Hasta hace unos años mi vecino del segundo B era un tipo normal; pero últimamente se ha declarado ecologista y, cada vez que me ve, me somete a un tercer grado, narrándome con fe de nuevo converso las virtudes de su ideología, haciendo hincapié en aquellos elementos que, según él, nos conducen al fin del mundo. Además de arremeter contra los fumadores, los que utilizan automóviles, o viajan en avión, los que no reciclan, tiene especial aversión a las vacas, afirma que sus pedos son una de las mayores causas de lo que él denomina “efecto invernadero”.
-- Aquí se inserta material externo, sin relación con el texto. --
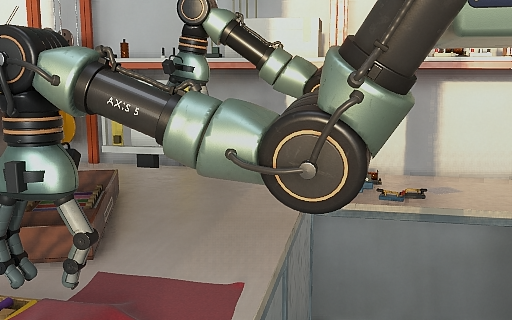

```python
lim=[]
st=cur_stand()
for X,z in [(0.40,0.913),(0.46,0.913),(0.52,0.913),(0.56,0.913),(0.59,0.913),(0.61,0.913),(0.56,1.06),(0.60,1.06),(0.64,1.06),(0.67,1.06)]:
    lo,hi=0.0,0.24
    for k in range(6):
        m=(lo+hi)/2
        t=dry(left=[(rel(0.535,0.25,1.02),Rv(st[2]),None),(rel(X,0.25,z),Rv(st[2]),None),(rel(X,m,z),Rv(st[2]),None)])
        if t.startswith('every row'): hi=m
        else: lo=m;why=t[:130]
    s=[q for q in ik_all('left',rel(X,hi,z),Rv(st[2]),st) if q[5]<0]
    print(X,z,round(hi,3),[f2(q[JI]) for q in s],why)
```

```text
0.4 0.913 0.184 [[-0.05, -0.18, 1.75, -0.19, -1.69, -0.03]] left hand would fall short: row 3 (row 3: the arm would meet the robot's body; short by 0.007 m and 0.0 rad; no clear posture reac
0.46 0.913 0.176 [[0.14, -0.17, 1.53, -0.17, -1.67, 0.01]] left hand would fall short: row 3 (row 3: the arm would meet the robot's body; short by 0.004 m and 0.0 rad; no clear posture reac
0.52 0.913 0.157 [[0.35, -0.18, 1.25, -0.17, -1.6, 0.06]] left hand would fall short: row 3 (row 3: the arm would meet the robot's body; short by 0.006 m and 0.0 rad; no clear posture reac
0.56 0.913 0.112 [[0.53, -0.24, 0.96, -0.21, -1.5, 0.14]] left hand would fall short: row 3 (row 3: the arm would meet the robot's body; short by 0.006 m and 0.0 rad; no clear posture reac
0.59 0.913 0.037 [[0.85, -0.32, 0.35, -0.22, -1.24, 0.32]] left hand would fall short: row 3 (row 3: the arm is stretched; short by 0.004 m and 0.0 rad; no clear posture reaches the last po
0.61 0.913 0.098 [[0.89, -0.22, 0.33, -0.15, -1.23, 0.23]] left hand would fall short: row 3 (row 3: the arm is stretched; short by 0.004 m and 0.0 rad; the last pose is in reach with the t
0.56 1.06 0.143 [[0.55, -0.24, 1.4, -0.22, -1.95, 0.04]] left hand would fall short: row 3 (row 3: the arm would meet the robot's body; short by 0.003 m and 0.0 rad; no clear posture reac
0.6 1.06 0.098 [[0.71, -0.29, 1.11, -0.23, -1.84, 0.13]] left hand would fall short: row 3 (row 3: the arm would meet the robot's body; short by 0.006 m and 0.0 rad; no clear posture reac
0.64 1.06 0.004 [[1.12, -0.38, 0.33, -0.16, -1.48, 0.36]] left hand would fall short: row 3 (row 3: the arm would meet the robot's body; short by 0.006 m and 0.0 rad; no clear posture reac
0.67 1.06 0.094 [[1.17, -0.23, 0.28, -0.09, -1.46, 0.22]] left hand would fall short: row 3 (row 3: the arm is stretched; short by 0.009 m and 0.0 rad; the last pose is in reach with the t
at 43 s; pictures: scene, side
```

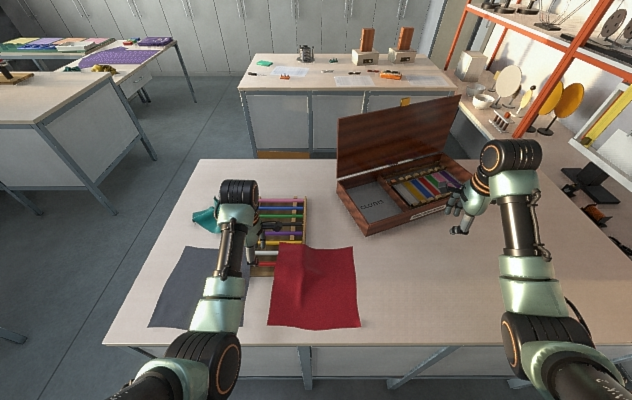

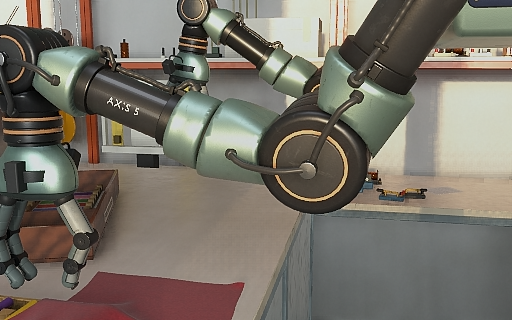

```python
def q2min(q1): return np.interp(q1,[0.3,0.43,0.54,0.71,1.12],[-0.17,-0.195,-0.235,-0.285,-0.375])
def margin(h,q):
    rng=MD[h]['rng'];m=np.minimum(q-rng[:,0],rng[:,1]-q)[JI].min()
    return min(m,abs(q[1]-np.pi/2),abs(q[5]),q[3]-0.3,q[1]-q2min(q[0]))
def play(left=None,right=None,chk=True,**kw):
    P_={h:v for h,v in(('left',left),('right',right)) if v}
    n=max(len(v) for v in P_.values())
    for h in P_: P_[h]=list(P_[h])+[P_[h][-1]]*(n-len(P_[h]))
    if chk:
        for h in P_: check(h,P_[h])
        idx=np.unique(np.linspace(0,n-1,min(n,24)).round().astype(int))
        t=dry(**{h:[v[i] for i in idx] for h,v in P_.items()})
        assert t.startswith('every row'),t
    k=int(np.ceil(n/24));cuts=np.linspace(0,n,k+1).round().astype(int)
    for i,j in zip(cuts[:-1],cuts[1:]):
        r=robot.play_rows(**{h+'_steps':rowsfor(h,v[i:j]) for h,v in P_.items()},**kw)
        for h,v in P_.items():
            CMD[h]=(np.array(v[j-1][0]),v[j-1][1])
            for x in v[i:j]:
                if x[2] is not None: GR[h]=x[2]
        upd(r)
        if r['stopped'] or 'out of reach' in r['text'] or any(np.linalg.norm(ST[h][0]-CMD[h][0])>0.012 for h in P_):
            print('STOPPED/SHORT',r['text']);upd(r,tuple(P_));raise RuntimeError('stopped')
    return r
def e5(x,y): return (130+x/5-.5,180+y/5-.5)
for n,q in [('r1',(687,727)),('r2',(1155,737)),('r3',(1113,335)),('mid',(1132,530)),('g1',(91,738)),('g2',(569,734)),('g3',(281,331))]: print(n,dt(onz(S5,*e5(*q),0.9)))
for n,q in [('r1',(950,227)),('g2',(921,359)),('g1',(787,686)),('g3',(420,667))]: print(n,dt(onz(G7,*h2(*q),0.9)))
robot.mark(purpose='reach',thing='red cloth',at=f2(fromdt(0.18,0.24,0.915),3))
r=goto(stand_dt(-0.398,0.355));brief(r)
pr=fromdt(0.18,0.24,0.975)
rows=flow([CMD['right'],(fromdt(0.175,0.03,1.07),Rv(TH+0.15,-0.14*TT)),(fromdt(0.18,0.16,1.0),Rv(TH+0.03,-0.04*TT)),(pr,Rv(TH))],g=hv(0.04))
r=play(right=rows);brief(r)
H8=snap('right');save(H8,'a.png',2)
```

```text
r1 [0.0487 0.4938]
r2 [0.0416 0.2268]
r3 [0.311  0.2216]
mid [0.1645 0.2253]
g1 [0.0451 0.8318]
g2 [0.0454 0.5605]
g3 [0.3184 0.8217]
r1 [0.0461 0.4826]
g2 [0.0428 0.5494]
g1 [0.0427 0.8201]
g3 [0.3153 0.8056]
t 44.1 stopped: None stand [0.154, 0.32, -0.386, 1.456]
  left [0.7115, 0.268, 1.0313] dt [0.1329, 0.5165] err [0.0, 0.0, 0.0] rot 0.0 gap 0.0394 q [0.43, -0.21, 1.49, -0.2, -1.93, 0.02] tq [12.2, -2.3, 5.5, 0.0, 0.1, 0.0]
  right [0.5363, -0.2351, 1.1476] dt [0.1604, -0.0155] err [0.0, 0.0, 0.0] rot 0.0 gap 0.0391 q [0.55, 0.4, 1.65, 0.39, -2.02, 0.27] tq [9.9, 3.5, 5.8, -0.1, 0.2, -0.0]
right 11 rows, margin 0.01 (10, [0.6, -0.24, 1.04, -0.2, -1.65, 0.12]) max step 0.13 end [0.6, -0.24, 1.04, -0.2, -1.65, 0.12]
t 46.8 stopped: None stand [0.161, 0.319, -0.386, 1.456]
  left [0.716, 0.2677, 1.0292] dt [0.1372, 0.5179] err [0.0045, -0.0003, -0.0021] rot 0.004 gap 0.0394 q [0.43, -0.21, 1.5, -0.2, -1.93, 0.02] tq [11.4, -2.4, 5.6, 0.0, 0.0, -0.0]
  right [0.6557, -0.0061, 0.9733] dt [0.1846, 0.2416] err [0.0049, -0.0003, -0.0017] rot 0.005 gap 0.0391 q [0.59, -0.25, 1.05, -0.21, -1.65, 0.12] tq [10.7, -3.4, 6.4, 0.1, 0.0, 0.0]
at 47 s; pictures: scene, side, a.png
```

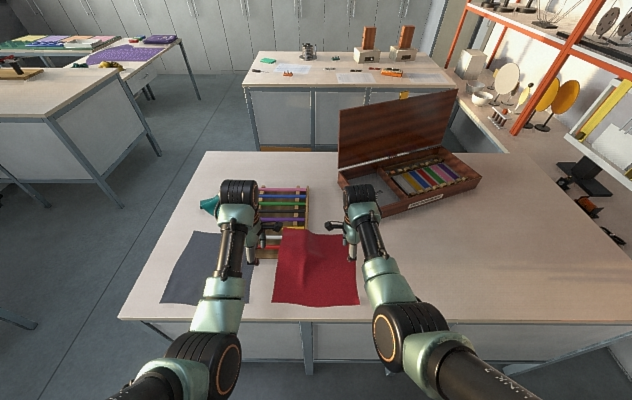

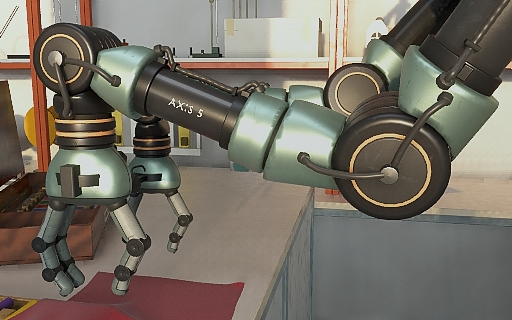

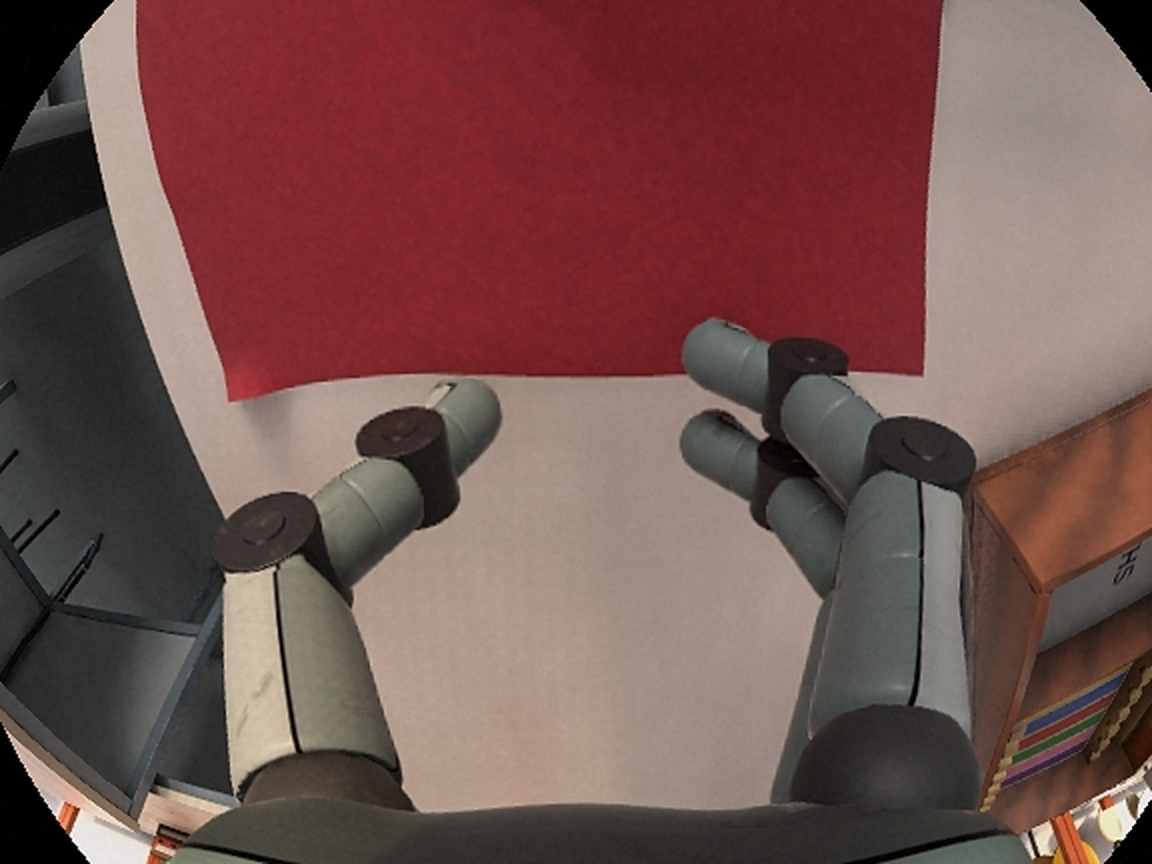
No me fío de él. La Historia nos enseña que todos los movimientos que se nutren de nuevos conversos a los que se les ha comido el tarro, ven enemigos por todas partes y, siempre, terminan utilizando la violencia contra éstos en aras de que prevalezcan “sus” verdades absolutas.

Quizá por ello, es por lo que me he propuesto adoptar una vaca. Pace en la alta montaña y ayer me animé a ir a conocerla. Tres horas de coche por carreta asfaltada y otras dos por caminos polvorientos en medio de la nada. Una cajetilla de cigarrillos para calmar mi ansiedad y, por fin, di con ella. Cuando me vio a lo lejos me miró como quien ve a un gorrión, vamos que ni puto caso me hizo, nevaba copiosamente mientras yo tratando inútilmente de congeniar con ella, dos horas y tres cuartos para que me dedicara una mísera mirada.

Volví hacia casa abatido, pero lo peor ha llegado esta mañana: fiebre, vómitos y no me atrevo a llamar al médico, por si se asusta y me aíslan por sospechoso de portar el puto coronavirus.